The plaintiff commenced proceedings in the Supreme Court of Queensland pursuant to the Workers’ Compensation and Rehabilitation Act 2003, alleging that the defendants acted negligently in failing to take precautions against a risk of injury that was foreseeable and not insignificant, which subsequently resulted in loss and damages to the plaintiff.

The decision at trial

The defendants argued the risk of the plaintiff tripping on a rubbish bag which he had only just and temporarily placed upon the ground could not be considered a foreseeable and significant risk in the circumstances. Hays, as the labour hire employer, argued that it should not be found liable for any portion of the breach. Justice Crow disagreed, emphasising that the foreseeable risk of tripping on the bags made both defendants liable under the Workers’ Compensation and Rehabilitation Act 2003.

Justice Crow determined that both Hays and Civeo were liable for the plaintiff’s injuries. Hays, as the employer, had a duty to ensure that its employees were placed in safe working environments, while Civeo, as the host employer, was responsible for maintaining a safe workplace. The court found that both parties had breached their non-delegable duty to the plaintiff, with Civeo bearing predominant liability as it was responsible for the design, implementation, and enforcement of the safe system of work.

In essence, His Honour found that Civeo breached their non-delegable duty of care to the plaintiff by failing to:

  • Provide the plaintiff with adequate manual handling assistance or additional workers to assist with the task.
  • Direct or instruct him to place bin bags immediately into the utility.

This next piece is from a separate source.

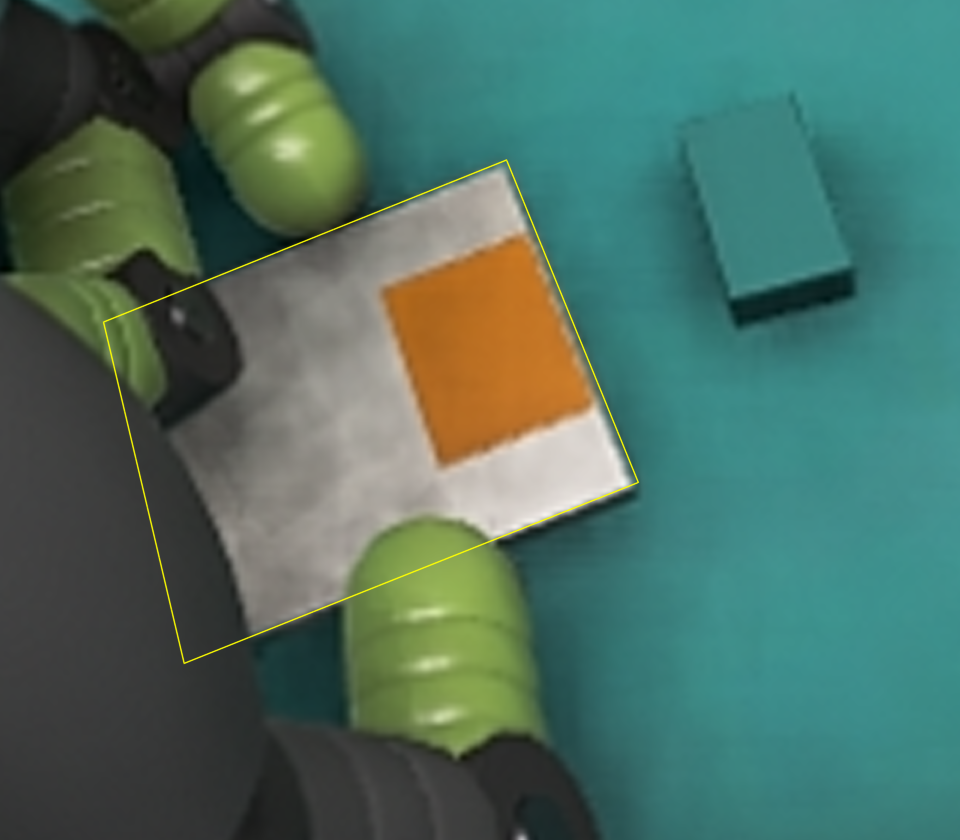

Ultimately, Crow J found in favour of the plaintiff against the defendant’s and awarded damages at an apportionment of 25% (or $503,595.51) against Hays and 75% (or $873,014.08) against Civeo.

Implications for you

This case illustrates that despite acknowledging and accepting issues as to the credibility of a plaintiff – generally finding the plaintiff as honest but somewhat unreliable – the courts are willing to award significant damages upon responsible tortfeasors. Furthermore, for employers, the importance of critically analysing and consistently updating workplace practices with regard to an employee’s workplace duties should not be undermined in any respect.